And so we understood that we’ve got a lot of work to do, and we also understood that we’re doing this all in the midst of recovery from a recession that has really blown a hole through the federal budget and through state budgets, which makes it all the more difficult for us to tackle these big challenges.

But what I have been talking about since the State of the Union, what I talked about here in Florida and what I know Bill is talking about and Debbie is talking about and Patty is talking about is that for all these challenges, I’m confident that if we make good choices now, we’re going to meet these challenges not just for the short term but for the long term.

We just — I went over to a school — Miami Central High School.  State champs in football, which the football team there, they were very big.  They were very large.  (Laughter.)  And Donna Shalala was there, and she said it was to help promote education policy, but secretly I think she was doing some recruiting for the Hurricanes.  (Laughter.)

But that’s not the reason we chose this school.  This is a school that a decade ago had a 36 percent graduation rate.  A third — only a third of the students said they felt safe when they were at school.  There was one room at the school called the Fish Bowl because it flooded so consistently.  On state exams it got Fs and Ds for 10 consecutive years.  And this school, because of a vibrant principal and because of the (inaudible) efforts, both at the state level, but also assistance from the federal level, has now transformed itself.

Now I got a 63 percent graduation that’s moving up.  When we went into a science lab where kids, almost all from minority and (inaudible) were working with robots.  And it used computer programming to design robots, and they were running around and moving, swirling, and picking stuff up.  And they were explaining to me how it worked, and I was nodding pretending like I understood what was happening.  (Laughter.)

And when you talk to these kids you say to yourself, you know what, there’s no reason that we can’t replicate this all across Florida and all across the country, if we’re able to make the wise investments that are necessary to make right now.

And so over the next several months there’s going to be a big debate in this area.  And a lot of it is going to revolve around how we get our deficits and our debt under control, and that’s going to be an important debate because we can’t sustain the spending path that we’re on.

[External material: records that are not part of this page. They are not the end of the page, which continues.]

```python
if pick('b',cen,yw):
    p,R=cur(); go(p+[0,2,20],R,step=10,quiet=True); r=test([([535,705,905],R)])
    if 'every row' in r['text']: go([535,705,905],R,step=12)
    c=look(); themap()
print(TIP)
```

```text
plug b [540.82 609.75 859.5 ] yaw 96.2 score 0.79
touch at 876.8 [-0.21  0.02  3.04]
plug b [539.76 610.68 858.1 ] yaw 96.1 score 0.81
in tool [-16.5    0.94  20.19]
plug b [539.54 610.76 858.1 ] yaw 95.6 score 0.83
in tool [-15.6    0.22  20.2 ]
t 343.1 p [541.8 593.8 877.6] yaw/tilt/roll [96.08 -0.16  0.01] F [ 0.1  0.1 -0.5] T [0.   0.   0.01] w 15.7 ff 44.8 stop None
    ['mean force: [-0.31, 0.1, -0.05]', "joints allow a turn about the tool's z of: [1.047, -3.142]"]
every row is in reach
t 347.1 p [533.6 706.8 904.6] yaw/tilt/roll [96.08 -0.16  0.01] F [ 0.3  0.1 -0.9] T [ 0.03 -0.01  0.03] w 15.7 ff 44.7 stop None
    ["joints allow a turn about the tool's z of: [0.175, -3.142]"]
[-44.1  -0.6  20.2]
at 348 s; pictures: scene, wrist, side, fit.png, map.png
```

And I put forward a budget that says we’re going to freeze discretionary and domestic spending for the next five years.  We’re freezing pay for federal workers for a couple of years.  As hardworking as they are, they’re going to be making some sacrifices.  We’re going to be making some cuts in some programs that I think work but, frankly, right now we just can’t afford.  We’re consolidating the federal government.  We’re selling 14,000 unused federal buildings — it will save us huge amounts of money that we can then redirect.  We’re going to make some very difficult decisions.

But the tests of whether or not we emerge stronger rather than weaker over the next several months is, are we able to both make the cuts that are needed, save the money that’s necessary, and then still make the investments in those kids at Miami Central, in the infrastructure of this state and states all across the country — the investments in research and development, in clean energy and biotechnology that will create the businesses and jobs for the future — are we able to do that? That’s going to be the debate.

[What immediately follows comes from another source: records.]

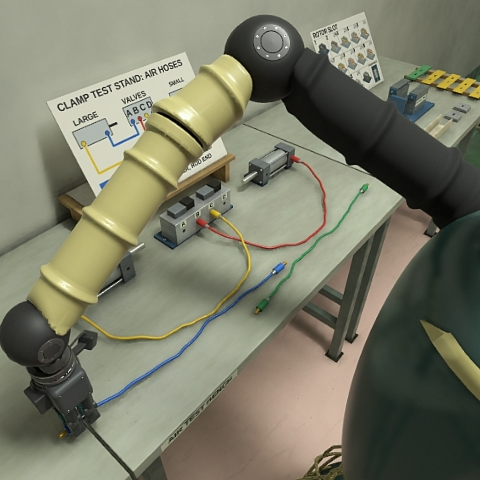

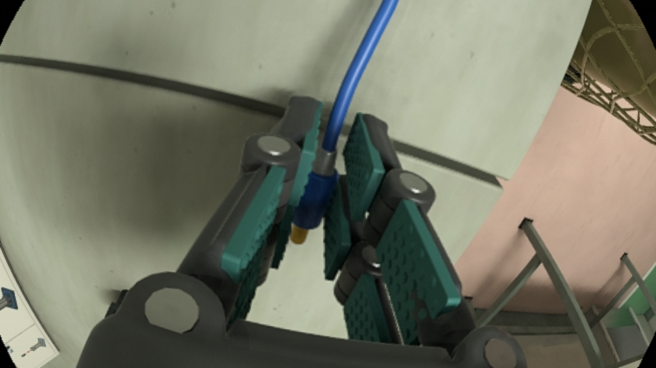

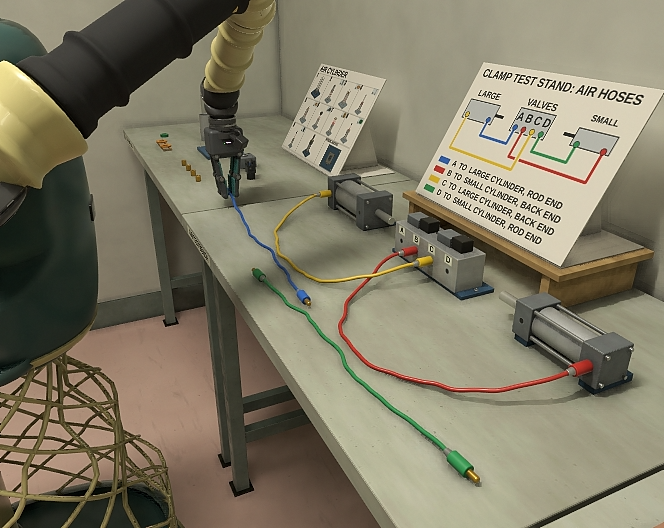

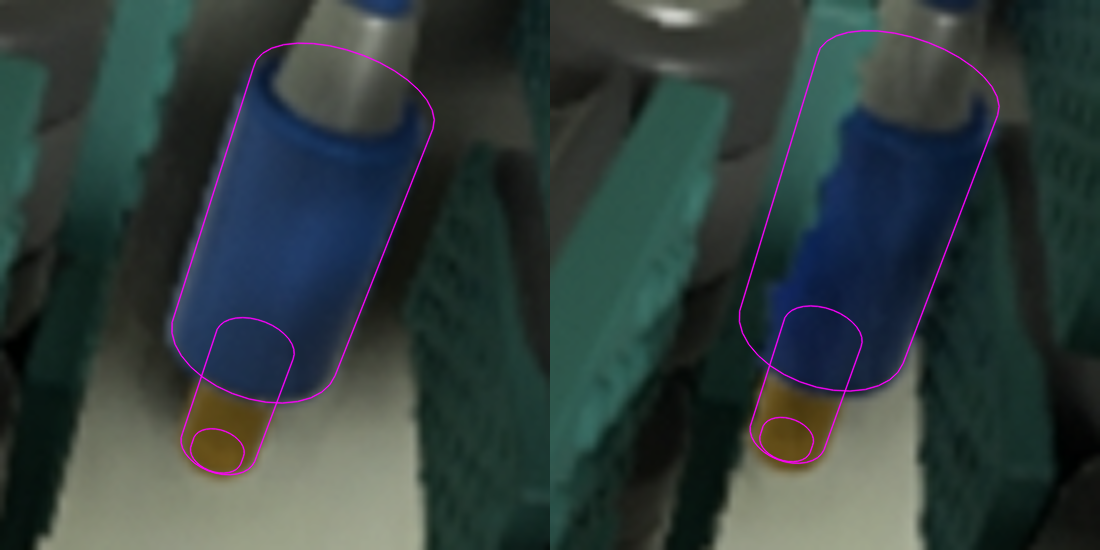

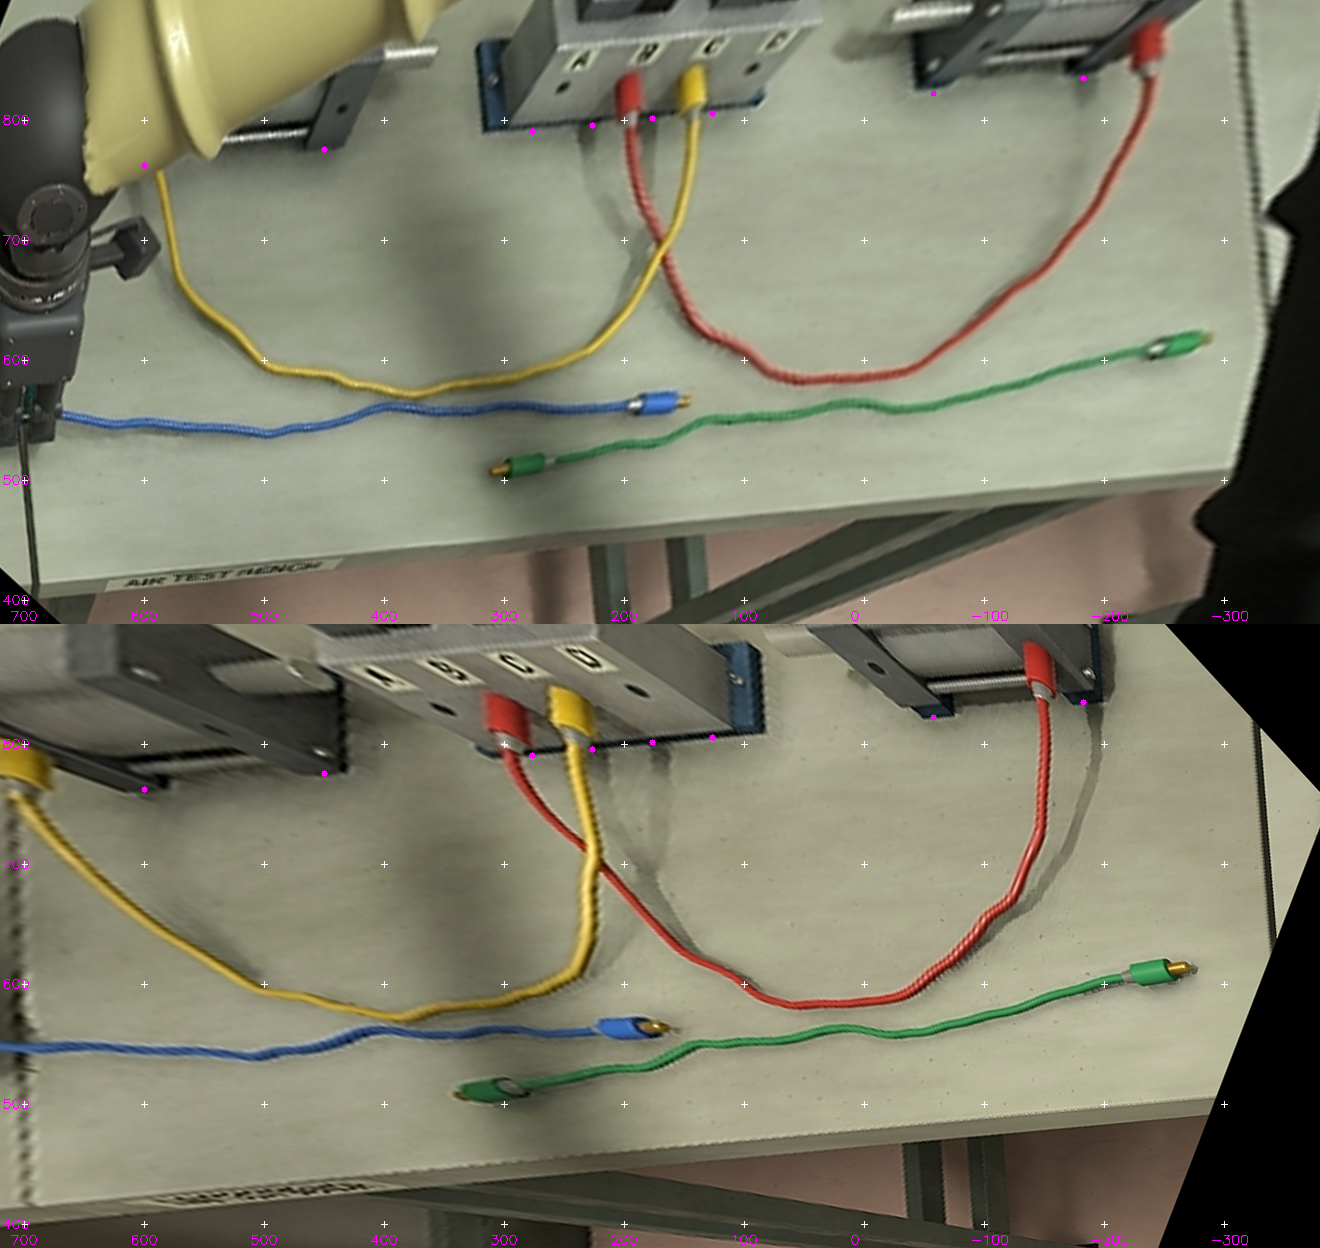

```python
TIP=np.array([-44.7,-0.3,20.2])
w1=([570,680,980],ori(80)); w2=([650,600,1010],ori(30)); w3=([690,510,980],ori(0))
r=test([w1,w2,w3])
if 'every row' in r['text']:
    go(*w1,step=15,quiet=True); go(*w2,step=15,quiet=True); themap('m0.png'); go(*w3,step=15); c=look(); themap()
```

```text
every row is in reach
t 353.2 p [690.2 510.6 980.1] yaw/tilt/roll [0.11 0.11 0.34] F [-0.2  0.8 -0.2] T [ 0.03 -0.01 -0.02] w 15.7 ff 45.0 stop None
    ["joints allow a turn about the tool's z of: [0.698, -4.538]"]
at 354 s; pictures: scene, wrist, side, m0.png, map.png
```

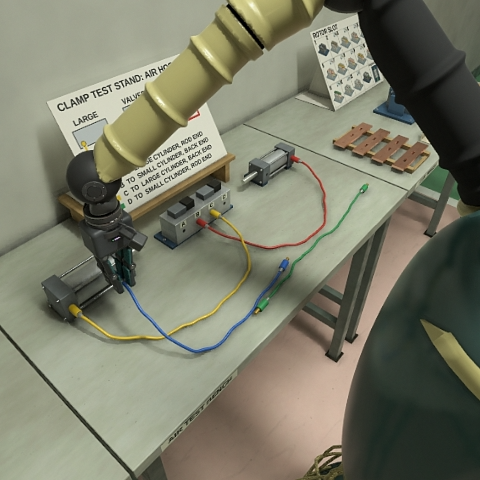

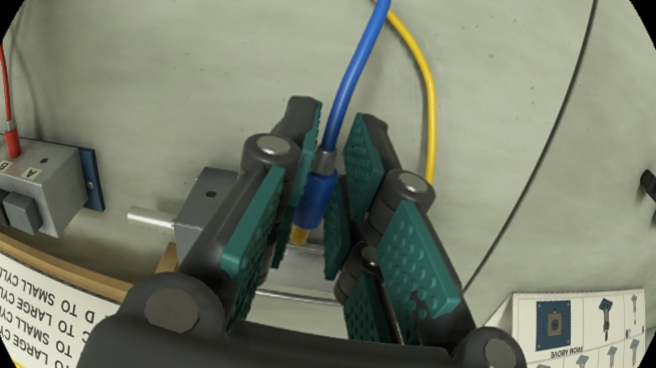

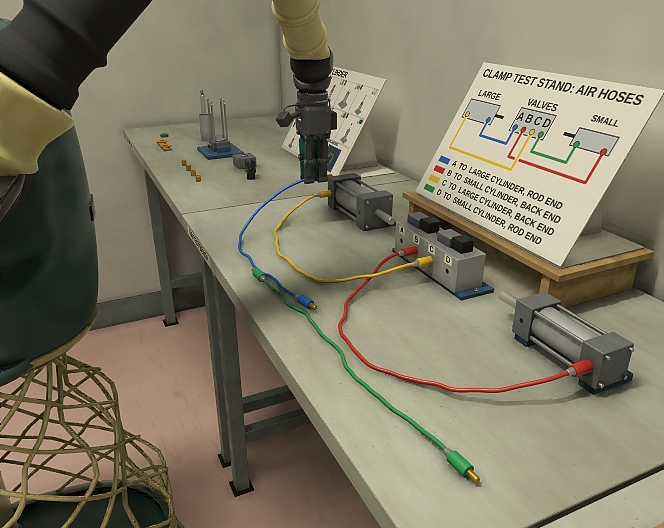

It’s not going to be a debate about whether we need to cut spending.  We are going to be cutting spending.  The question is, are we going to be doing it wisely.  And we’re going to make sure that everybody makes some sacrifices, that it is shared sacrifice.  And if there’s anything that the Democratic party should be standing for, must stand for — if there’s anything that my presidency I hope stands for — is the notion that we’re all in this together, and that in good times everybody shares in opportunity, and in tough times everybody shares in sacrifice.  And it’s not done on the backs of the poor or seniors or the vulnerable.

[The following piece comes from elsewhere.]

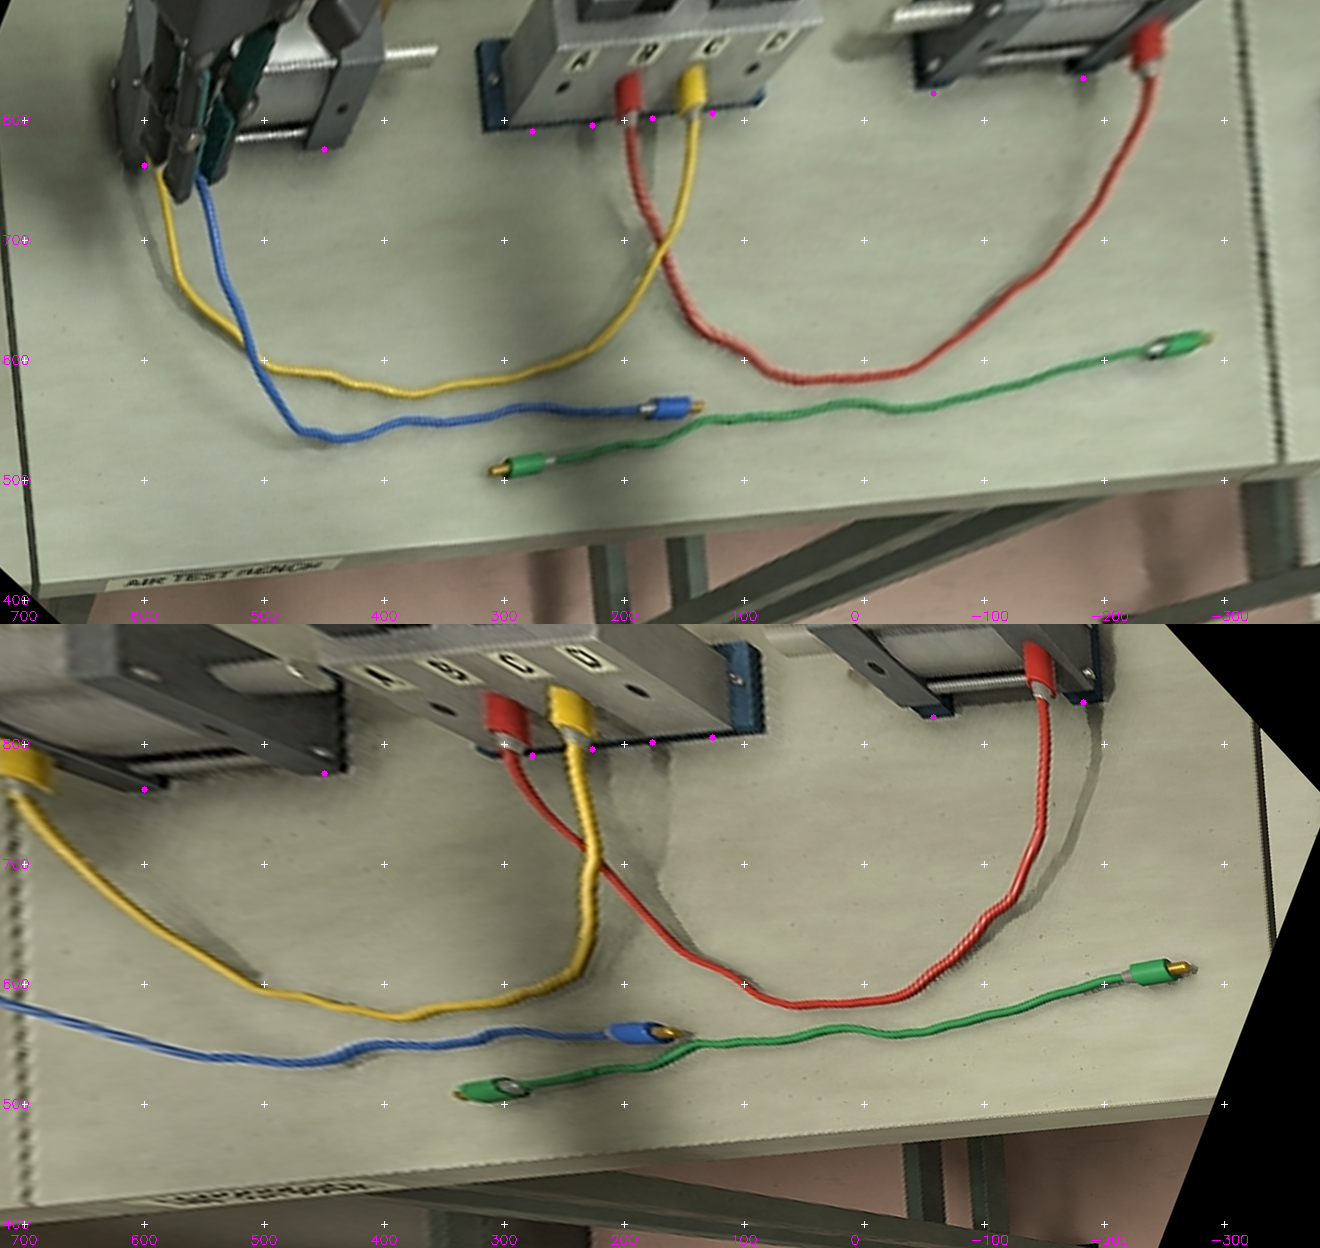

That’s what’s going to be happening here domestically.  Now, obviously, internationally we’ve got a few things that I have to tend to as well.  (Laughter.)  I don’t know if you guys saw my press conference with President Calderón.  The first question was what are you going to do about the NFL strike?  I said, you know what, if some billionaires and millionaires can’t figure out how to divide up $9 billion, I can’t help them, because I’ve got a few other things to do.

But when you look at what’s happening across the — around the world, what’s happening in the Middle East is a manifestation of new technologies, the winds of freedom that are blowing through countries that have not felt those winds in decades, a whole new generation that says, I want to be a part of this larger world and I want to have some say in what happens.

Now, that’s a dangerous time, but it’s also a huge opportunity for us, because America is built on liberty and innovation and dynamism and technology.  And all the forces that we’re seeing at work in Egypt are forces that naturally should be aligned with us, should be aligned with Israel, if — if — we make good decisions now and we understand sort of the sweep of history.

I met with a group of Jewish leaders in the White House this week — the presidents of all the major Jewish organizations — and I told them we have to be sober.  We can’t be naïve about the changes that are taking place in the Middle East.  Our commitment to Israel security is inviolable, is sacrosanct, but we should not be afraid of the possibilities of the future.

It does mean that we’re going to have to be engaged and we’re going to have to be involved and we’re going to have to reach out.  And there are going to be some bumps along the road.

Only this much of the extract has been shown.